Our lab works on an unusually broad range of research topics, covering a wide range of physical phenomena. Our unifying principle is a fascination with the mechanics of fluids and soft matter. We study both fundamental principles and applications in a wide range of physical systems that range from the nanometer to the industrial scale. We focus on experiments and the development of experimental techniques, but we collaborate closely with theorists and computational scientists.

A few of our key research projects are listed below:

Animal flight and bio-inspired robotics

For several years, we have studied the aeromechanics of animal flight, understanding  both birds and bats utilize their unique morphology to accomplish extraordinary flight performance. For many years, we focused on bat flight, and this continues in close collaboration with Sharon Swartz.  More recently, we we are looking bird flight, in collaboration with Ty Hedrick (UNC)  and Alex Gerson (UMass).  In all these studies we are interested in how animals respond to complex disturbances in the environment, what muscles and sensory systems they use to control flight, and how much energy they require to fly in these complex environments.  Our techniques include high speed multiple camera recordings, high speed particle image velocimetry (PIV) of live animal fight, muscle activity measurements (EMG), metabolic measurements using labelled NaBiC, and animal-mounted accelerometry.

We also develop theoretical dynamical models that use articulate wing-body geometries coupled to inertial and aerodynamic models to predict the motion of animals in flight.
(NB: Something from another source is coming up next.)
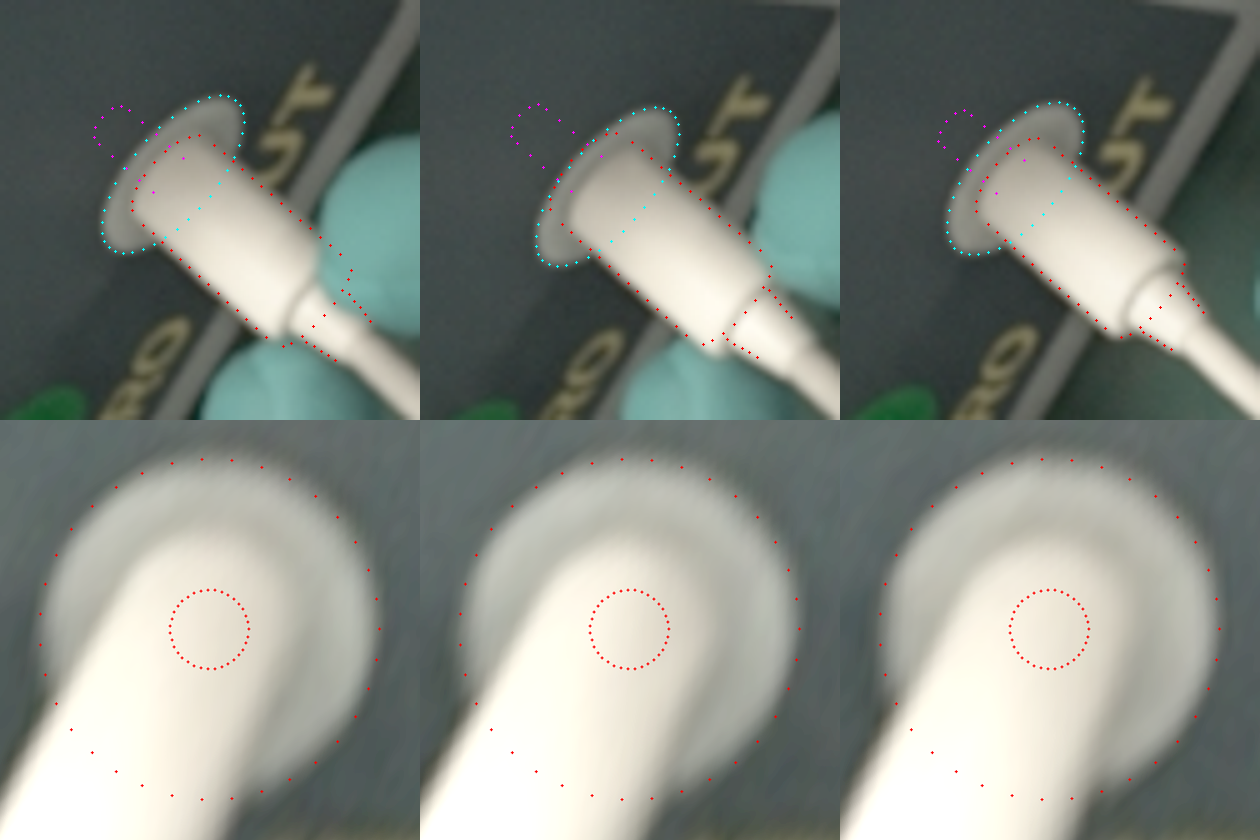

Using these models we can simulate the three-dimemsional flight behavior of insects, birds and bats due to unsteady wing motions and assess both the aerodynamic and inertial behavior of animals in flight.
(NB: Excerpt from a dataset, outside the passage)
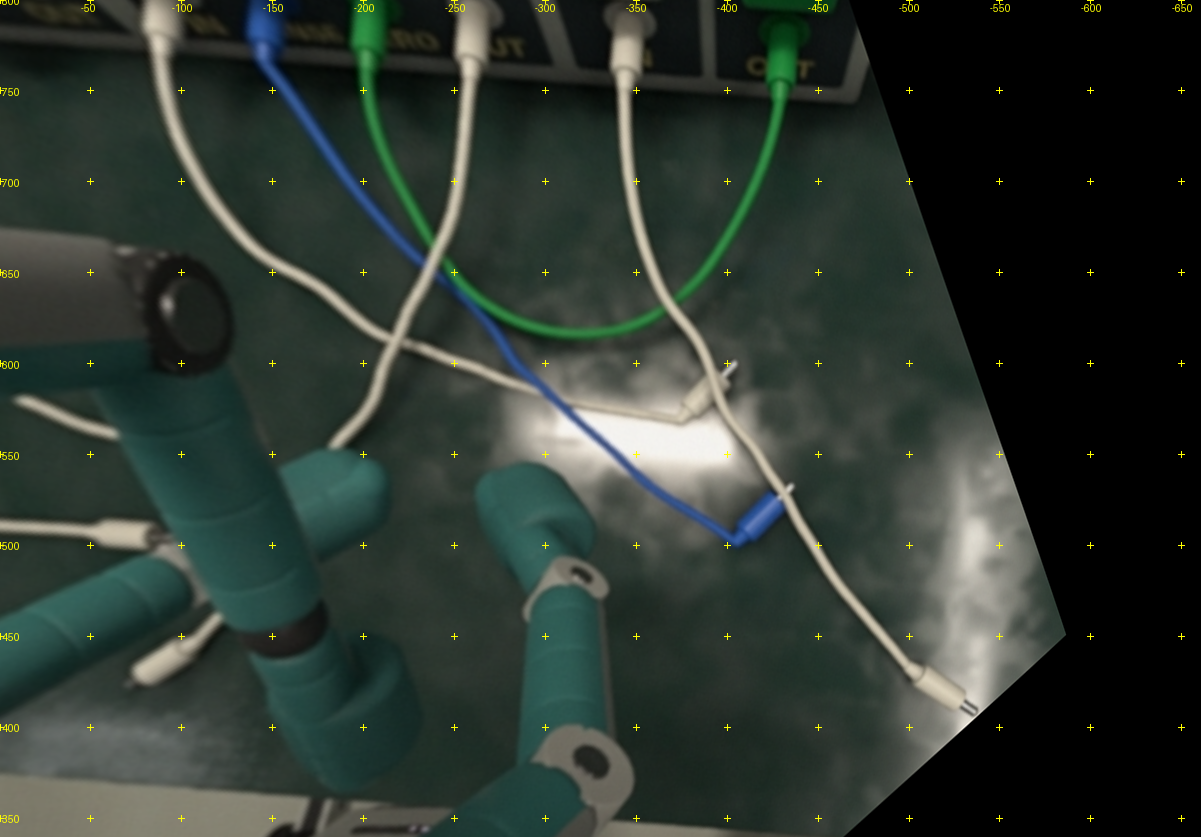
In a second theme under bio-inspired robotics, we have two underwater models, one aimed at studying pectoral fin motion for low-speed maneuvering, and one based on seal vibrissae – the facial whiskers of seals that use vortex induced vibrations for sensing and mapping the surrounding flow field.

Leading edge vortex dynamics for energy harvesting and in aerodynamic flows

Leading edge vortices (LEVs) are common in many applications of unsteady aerodynamics and hydrodynamics.  We have two areas of focus here.  One concerns the development of novel methods for harvesting energy from tidal and riverine streams that utilize pitching and plunging hydrofoils that exploit the growth of a large leading edge vortex (LEV) as a means to extract energy from a fluid stream.

Our work, in collaboration with Jen Franck at the University of Wisconsin, includes experiments,  conducted in a water flume and computational simulations and field experiments of industrial-scale prototypes.    We also study the growth and behavior of LEVs on swept wings, particularly resulting from aeroelastic instabilities.  For this we have developed experiments using a Cyber-Physical system that simulates the elastic mounting of the wing using a real-time control system to generate arbitrary stiffness, damping and inertial wing characteristics .

Membrane aeromechanics

Related to, and inspired by our bat flight work, we study the behavior of membranes under aerodynamic loading.  We have perfected the fabrication of extremely compliant thin membranes and conduct experiments and develop theory on the interactions between membrane structures (wings, disks) and the surrounding flow.   In these experiments, we use time-resolved Particle Image Velocimetry (PIV), and and measure the unsteady membrane kinematic and forces in both wind tunnel and water tunnel environments.

Biophysical flows: Active matter, bacterial motility and flagellar mechanics

We are interested in the microscope behavior of active fluids – fluids that are energized at the smallest scale by biological motion.  This includes systems driven by the motion of kinesin “walking” along microtubule filaments, as well as bacteria that swim using helical flagella.  We conduct novel experiments of active matter systems, exploring the collective behavior of these systems under different parametric regimes.

Microscale and nanoscale fluid dynamics

We have long been interested in the physics of fluids at the micron and nanometer scale, and the breakdown of the no-slip boundary condition in regions of high shear, such as in close proximity to a moving contact line.

Our experiments includes the development of innovative optical diagnostic techniques using Total Internal Reflection Fluorescence Microscopy that enables velocimetry near the solid surface with nanometer resolution.